ー新伝ー伝説を継ぐもの【2】

ー長江組事務所・社長室ー

躊躇なしに王は窓枠を押し壊し、身を乗り出して下を覗きこむ。しかし、砕の姿は既に無くなっていた。

「むー……やっぱりニンジャか」

「そんなに下が気になるなら逝ってこいよ」

声は上から聴こえた。王は見上げようとしたが、後頭部に足が落ちてきてそれを阻止される。窓から飛び出して、下に逃げたのではなく隣接するビルの壁を蹴り窓の上へと飛び移った砕は覗きこむ王の後頭部を踏み潰したのだった。そして、手を離し全体重を掛けて首をへし折るつもりだった……っが、足首を掴まれて振り回された。視界が180度動き自分が宙づりになってどうなったかに気がつく。大人ひとり分の衝撃を受けたその男の首は折れることは無かった。支え切って自分の元へ帰ってきた獲物の足を捕えて、眼前へと連れ込んだのだ。凶人は笑う。笑顔を見せていう。

「今のはちょっと面白かった。さぁ、どうしようか……?」

大人ひとりを片手で掴み逆さづりにするこの男の腕力は底知れない。そして片手に握られているのは銃。生命与奪の権利を完全に掌握しているのだ。王はいった。

「エデン種って買い手が多いんだよねぇ。ここで殺さず拉致って後で処理しようか……。でも、やっぱり殺す」

間を与えずにトリガーを引いた。発射される凶弾、身をよじって一発は避けた。握っている手に圧が加わり砕は強制的に元の逆さづりになる。

「本当にとんでもない身体能力だね。羨ましいなぁ俺そーゆーの出来ないんだよね。」

崩れない笑顔、殺意も怒りも感じさせない穏やかな口調のまま王はトリガーを引いた。







ドンッ!扉を蹴破り氷室と炎銃は逃げた長江を追っていた。無茶苦茶な作りの雑居ビル内は社長室が終点どころでなく奥へ奥へと部屋が続いている。炎銃は吐き捨てるように言った。

「あっちは無視していいのかよ」

「私はヤクザやマフィヤの傭兵の争いに巻き込まれる筋合いは無いです。ですので、ヤバい人らはヤバい人らとじゃれ合っててもらいましょう。長江の身柄さえ確保してしまえば、あとは警察に突きだすだけでお終いなんですから。」

「だと良いけどな……。」

三枚目のドアを蹴破ると薄暗く段ボール箱が無造作に山積みになった部屋の隅で四つん這いになる長江を見つけた。氷室はいった。

「長江さん、このままではアナタは確実に殺されます。私と一緒に来れば死にはしませんよ。警察にはいってもらいますけどね。」

返事は無い。

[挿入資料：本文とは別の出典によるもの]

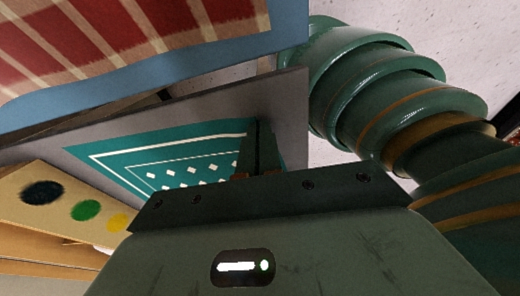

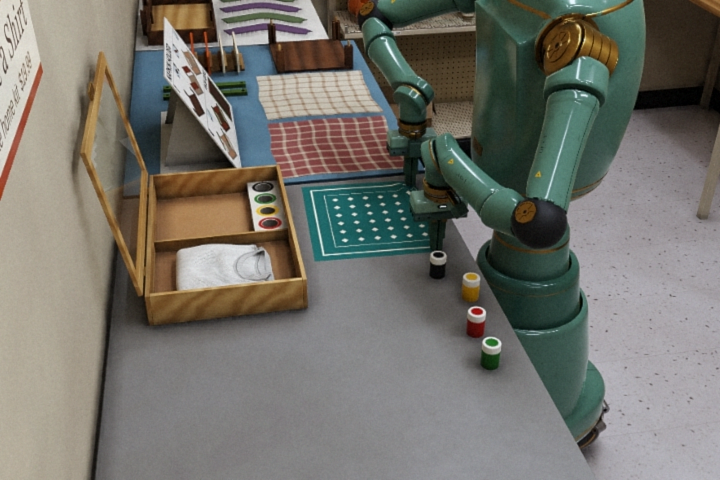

荒い息遣いと何かをがりがり…がりがり…っと噛み砕く音だけが聞こえる。炎銃と氷室は顔を見合わせた。相槌を交わして炎銃は長江の太ももへ発砲した。本物ではないにしろ違法改造を施した弾丸は易々と肉を貫通する。だが、悲鳴もあげなければのたうつ事もない。ゾンビのようにヨタヨタと立ちあがった。

「おい……言いたくはねぇがヤバく無いか?」

「祭さん、もう何発か……というより、動けなくなる程度に足を撃ってもらえますか」

返事はワンカートリッジ分の弾丸だった。太ももからふくらはぎにかけて乱射する。一発の外れも無くすべて命中した。薄暗くて見えにくい室内だがやつの足元に血の水たまりが広がる。それでも倒れはしない。ヤツはゆっくりと二人方へ向きかえった。氷室と炎銃は一歩後ずさる。

「こぉれが……ライフの力かはぁはぁ…すげぇ痛くねぇしっぅぶ……めちゃくちゃハイになんぜぇっ」

ボロボロと口からこぼれ落ちたのは錠剤やカプセルの破片……。長江はラムネ菓子でも食べるように異常量の薬を噛み砕き喉へ落としこんでいた。ゆっくり、ゆっくりと二人は距離をあける。氷室がいった。

「祭さん、ライフというお薬に心当たりは?」

「ねぇよ。ただ……緑蛇やクサみたいな薬じゃなく。モルヒネみたいに神経系で覚せい剤みたいにヤベェのみたいだな…」

「ちなみに、残り弾数は?」

「十五発マガジンがひとつと今この中に入ってるだけだ……。」

長江は壁に埋め込まれている鉄材を掴んだメギメギと音を立ててそれを引きちぎる。